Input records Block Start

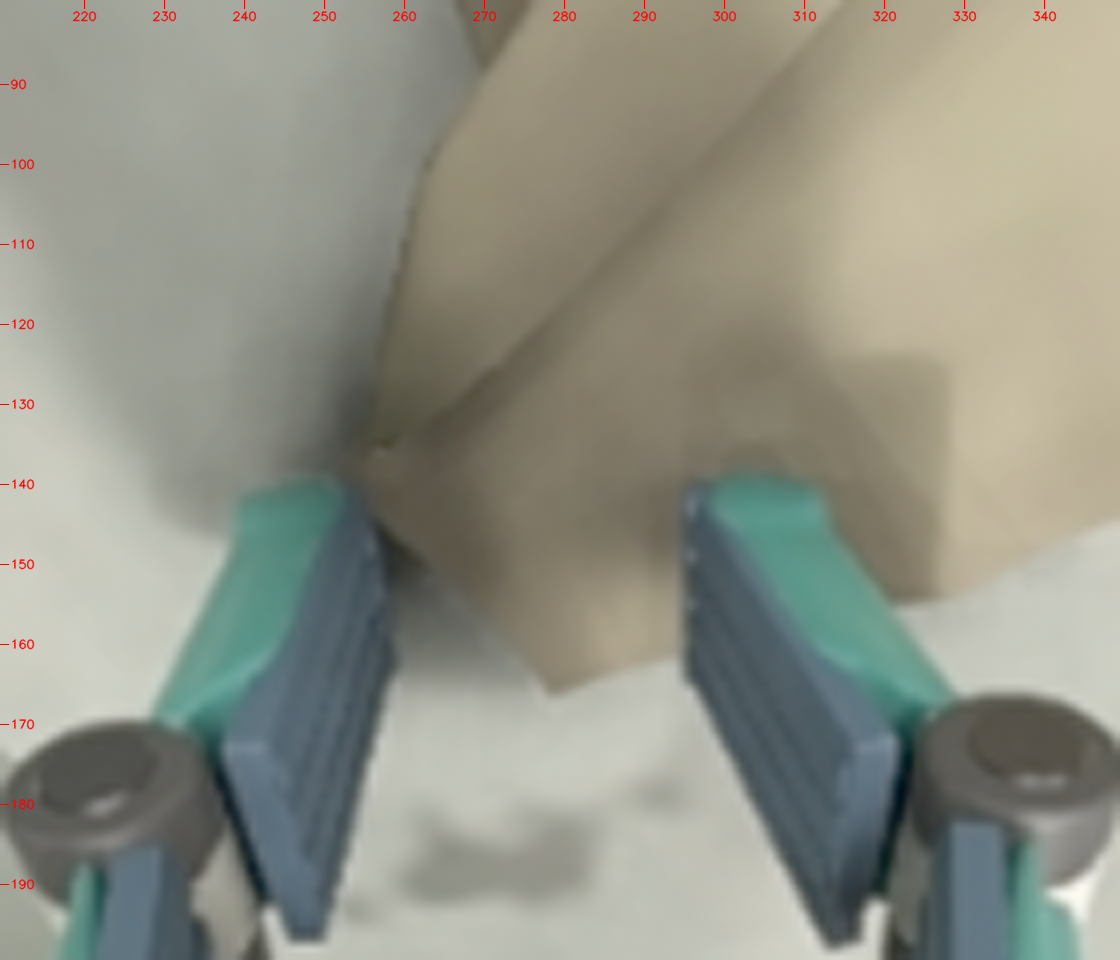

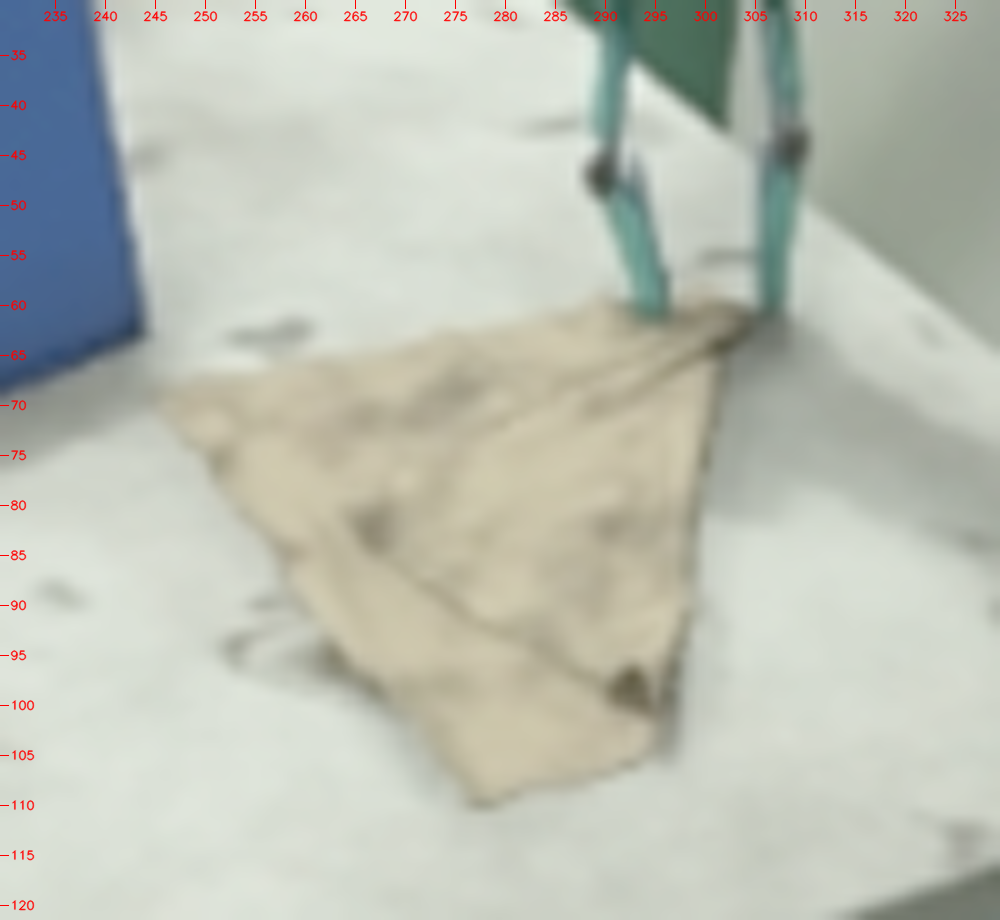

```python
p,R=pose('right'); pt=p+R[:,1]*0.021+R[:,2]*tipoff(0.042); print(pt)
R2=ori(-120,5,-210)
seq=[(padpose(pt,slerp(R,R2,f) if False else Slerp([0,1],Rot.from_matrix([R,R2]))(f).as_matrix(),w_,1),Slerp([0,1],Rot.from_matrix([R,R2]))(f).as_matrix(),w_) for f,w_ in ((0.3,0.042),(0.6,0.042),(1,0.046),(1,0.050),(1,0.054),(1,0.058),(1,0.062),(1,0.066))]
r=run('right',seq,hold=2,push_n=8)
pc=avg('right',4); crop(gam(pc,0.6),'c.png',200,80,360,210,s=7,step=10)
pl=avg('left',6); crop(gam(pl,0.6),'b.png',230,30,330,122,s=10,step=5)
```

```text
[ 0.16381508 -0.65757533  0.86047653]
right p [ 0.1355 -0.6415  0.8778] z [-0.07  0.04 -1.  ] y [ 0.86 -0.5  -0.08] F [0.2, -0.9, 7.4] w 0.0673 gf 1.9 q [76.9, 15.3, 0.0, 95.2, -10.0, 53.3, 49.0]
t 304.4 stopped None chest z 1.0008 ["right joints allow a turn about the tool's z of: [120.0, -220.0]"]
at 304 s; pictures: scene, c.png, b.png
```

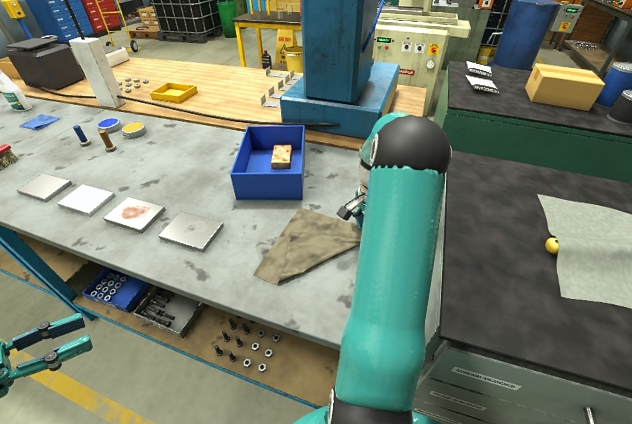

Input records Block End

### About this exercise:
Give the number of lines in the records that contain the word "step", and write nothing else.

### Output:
2